OSHA Issues Final Rule to Increase Protections Afforded to Construction Workers in Confined Spaces

Working in confined spaces exposes construction workers to many hazards, including asphyxiation, explosions, electrocutions and toxic substances. Until recently OSHA had one provision in its construction standards setting forth a general training requirement when employees worked in confined spaces. This provision (29 CFR 1926.21(b)(6)) provided limited guidance, instructing employers to train employees as to the nature of the hazards involved, the necessary precautions to be taken and in the use of required protective emergency equipment.

On May 1, 2015, OSHA announced a new “final rule” which provides a comprehensive standard that includes a permit program designed to protect employees from exposure to many hazards associated with work in confined spaces, including atmospheric and physical standards. The final rule is similar in content and organization to the general industry confined spaces standard, but also incorporates several provisions that address construction-specific hazards, accounts for advancements in technology and improves enforceability of the requirements.

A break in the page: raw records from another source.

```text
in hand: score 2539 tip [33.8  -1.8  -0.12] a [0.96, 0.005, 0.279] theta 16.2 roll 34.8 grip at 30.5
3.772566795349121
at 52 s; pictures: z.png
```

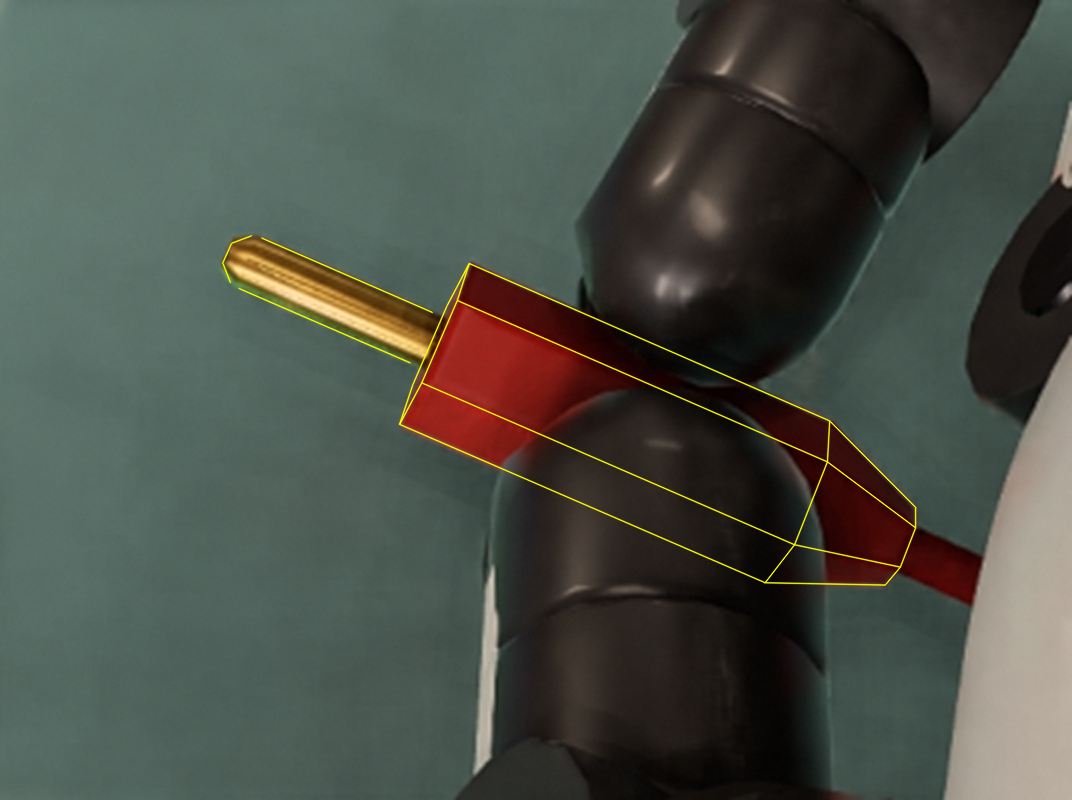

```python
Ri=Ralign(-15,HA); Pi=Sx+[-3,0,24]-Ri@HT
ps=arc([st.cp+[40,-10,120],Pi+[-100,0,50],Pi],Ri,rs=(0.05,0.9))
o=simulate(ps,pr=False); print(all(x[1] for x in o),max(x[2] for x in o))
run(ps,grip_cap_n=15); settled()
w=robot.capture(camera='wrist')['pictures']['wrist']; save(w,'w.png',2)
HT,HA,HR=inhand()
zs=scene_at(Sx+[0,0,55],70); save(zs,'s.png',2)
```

The more comprehensive approach of the final rule includes provisions for: identifying confined spaces and the hazards they may contain; allowing employers to organize the work to avoid entry into a potentially hazardous space; removing hazards prior to entry to avoid employee exposure; restricting entry through a permit system where employers cannot remove the hazard; providing appropriate testing and equipment when entry is required, and arranging for rescue services to remove entrants from a confined space when necessary.

The final rule affects several sectors of the construction industry, including work involving buildings, highways, bridges, tunnels, utility lines and other types of projects.

Compliance assistance material and additional information is available on OSHA’s Confined Spaces in Construction Web page.